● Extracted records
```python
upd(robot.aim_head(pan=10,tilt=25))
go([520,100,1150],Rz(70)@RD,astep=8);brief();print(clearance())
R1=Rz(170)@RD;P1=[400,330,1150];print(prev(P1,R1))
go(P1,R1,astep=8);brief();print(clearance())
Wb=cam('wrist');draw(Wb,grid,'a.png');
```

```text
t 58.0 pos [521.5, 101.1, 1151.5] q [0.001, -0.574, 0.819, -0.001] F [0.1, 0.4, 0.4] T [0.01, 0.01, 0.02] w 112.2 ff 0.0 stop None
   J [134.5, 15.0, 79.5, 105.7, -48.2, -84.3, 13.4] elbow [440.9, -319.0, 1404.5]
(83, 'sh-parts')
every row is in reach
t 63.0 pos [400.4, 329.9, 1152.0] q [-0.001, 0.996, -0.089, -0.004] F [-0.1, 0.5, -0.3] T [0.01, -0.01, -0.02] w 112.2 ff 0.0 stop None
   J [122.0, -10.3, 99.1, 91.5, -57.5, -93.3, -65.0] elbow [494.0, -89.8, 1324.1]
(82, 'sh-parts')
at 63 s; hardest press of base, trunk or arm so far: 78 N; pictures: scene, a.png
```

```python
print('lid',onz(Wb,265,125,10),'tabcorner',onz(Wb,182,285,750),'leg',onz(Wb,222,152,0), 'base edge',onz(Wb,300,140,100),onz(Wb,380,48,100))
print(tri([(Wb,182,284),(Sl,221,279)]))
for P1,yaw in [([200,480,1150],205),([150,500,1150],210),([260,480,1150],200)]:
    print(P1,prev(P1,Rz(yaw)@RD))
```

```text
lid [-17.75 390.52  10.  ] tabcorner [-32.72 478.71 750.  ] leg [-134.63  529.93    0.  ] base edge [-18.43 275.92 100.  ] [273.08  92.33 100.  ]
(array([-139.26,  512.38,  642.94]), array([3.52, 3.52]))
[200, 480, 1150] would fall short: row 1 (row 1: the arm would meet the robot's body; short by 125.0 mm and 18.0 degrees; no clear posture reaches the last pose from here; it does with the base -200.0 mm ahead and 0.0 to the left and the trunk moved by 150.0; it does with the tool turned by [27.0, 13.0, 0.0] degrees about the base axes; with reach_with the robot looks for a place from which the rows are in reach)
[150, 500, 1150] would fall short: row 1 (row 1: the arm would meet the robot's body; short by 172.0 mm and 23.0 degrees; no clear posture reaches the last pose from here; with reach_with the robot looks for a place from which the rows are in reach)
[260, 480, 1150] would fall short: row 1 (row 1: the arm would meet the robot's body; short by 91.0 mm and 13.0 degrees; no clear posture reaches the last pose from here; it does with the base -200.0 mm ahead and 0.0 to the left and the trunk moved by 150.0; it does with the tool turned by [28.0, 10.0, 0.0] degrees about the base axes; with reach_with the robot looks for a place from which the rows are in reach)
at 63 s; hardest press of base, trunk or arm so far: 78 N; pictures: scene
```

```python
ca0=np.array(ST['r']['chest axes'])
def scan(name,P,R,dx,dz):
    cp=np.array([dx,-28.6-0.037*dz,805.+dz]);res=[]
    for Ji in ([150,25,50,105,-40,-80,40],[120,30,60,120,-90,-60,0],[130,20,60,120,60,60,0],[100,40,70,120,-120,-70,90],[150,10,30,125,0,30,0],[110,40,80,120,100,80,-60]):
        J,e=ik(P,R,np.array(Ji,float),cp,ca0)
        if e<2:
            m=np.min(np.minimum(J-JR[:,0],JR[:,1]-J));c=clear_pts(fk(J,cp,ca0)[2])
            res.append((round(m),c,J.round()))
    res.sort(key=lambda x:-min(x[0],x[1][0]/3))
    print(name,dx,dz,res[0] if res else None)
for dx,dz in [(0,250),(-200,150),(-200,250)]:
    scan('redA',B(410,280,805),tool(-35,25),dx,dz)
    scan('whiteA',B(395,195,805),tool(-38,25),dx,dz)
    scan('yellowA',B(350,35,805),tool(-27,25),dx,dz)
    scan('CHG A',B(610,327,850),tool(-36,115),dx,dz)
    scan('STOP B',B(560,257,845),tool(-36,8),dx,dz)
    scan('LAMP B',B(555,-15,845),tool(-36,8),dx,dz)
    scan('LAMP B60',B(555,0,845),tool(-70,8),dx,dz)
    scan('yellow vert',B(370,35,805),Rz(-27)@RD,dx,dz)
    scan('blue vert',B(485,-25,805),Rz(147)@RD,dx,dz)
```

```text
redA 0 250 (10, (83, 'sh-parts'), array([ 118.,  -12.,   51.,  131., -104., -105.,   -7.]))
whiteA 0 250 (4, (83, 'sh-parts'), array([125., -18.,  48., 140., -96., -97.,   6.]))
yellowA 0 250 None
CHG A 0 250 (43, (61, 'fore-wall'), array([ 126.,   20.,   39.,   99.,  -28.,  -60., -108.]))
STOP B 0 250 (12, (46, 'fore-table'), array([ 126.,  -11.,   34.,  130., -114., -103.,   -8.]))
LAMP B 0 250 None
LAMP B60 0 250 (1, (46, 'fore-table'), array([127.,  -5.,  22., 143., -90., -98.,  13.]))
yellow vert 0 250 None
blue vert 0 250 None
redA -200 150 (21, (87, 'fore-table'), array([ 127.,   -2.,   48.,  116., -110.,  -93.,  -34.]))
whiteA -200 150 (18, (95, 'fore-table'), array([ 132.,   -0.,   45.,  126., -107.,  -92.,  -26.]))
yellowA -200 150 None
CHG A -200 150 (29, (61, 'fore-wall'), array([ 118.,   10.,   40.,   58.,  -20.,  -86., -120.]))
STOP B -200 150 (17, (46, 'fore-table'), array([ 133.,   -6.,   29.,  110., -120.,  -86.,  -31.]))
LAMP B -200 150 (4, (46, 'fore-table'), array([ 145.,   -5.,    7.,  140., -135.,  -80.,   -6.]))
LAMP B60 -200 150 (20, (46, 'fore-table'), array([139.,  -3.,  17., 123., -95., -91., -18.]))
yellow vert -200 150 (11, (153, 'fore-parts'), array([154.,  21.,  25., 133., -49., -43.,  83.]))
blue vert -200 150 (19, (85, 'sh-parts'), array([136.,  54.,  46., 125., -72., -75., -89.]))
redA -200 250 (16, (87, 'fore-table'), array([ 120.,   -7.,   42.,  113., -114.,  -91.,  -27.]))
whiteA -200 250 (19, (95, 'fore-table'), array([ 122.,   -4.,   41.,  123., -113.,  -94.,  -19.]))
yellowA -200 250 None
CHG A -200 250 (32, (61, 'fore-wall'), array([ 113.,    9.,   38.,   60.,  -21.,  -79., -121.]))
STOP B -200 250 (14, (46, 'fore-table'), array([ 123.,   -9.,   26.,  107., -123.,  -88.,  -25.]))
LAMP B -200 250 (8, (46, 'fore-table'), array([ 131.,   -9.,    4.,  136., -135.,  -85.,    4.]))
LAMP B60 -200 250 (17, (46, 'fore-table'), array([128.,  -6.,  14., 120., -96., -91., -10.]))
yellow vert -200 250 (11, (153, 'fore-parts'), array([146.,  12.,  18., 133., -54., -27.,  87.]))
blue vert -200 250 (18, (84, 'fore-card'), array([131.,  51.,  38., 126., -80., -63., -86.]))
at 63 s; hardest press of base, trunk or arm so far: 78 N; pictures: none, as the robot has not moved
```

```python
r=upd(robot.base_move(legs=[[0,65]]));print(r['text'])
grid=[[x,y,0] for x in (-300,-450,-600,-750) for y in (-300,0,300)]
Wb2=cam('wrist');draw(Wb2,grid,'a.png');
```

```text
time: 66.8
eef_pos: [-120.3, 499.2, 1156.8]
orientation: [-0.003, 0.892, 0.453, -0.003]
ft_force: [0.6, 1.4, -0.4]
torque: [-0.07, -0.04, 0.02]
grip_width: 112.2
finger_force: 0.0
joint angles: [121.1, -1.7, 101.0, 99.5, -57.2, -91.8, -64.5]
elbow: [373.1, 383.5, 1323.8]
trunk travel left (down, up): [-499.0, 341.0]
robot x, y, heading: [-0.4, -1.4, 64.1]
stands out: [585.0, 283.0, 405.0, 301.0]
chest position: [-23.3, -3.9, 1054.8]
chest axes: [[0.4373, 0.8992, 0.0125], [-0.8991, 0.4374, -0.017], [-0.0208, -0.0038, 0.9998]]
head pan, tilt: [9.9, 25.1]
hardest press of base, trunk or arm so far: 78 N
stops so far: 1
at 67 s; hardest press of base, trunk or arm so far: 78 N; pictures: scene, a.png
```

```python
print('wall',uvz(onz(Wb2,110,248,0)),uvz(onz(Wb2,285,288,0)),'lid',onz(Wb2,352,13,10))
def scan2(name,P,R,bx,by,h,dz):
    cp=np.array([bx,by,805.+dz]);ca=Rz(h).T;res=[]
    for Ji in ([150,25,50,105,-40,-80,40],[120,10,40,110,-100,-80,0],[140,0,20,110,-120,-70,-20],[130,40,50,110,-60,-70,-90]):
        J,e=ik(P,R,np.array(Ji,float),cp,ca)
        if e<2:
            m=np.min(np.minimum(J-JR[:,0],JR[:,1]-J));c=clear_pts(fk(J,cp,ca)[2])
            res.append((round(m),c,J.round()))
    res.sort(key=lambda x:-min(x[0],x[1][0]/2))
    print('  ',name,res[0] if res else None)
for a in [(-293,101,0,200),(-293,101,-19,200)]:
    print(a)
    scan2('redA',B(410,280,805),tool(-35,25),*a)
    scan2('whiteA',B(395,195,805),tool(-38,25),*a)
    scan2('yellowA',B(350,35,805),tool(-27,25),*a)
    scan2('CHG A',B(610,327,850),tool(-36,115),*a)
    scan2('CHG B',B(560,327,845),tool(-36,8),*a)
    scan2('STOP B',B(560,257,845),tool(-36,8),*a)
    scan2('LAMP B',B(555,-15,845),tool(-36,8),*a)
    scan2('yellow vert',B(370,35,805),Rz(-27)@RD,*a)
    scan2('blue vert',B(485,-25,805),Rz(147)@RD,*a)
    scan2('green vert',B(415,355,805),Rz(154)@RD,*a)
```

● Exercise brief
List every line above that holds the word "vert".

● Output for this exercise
    scan('yellow vert',B(370,35,805),Rz(-27)@RD,dx,dz)
    scan('blue vert',B(485,-25,805),Rz(147)@RD,dx,dz)
yellow vert 0 250 None
blue vert 0 250 None
yellow vert -200 150 (11, (153, 'fore-parts'), array([154.,  21.,  25., 133., -49., -43.,  83.]))
blue vert -200 150 (19, (85, 'sh-parts'), array([136.,  54.,  46., 125., -72., -75., -89.]))
yellow vert -200 250 (11, (153, 'fore-parts'), array([146.,  12.,  18., 133., -54., -27.,  87.]))
blue vert -200 250 (18, (84, 'fore-card'), array([131.,  51.,  38., 126., -80., -63., -86.]))
    scan2('yellow vert',B(370,35,805),Rz(-27)@RD,*a)
    scan2('blue vert',B(485,-25,805),Rz(147)@RD,*a)
    scan2('green vert',B(415,355,805),Rz(154)@RD,*a)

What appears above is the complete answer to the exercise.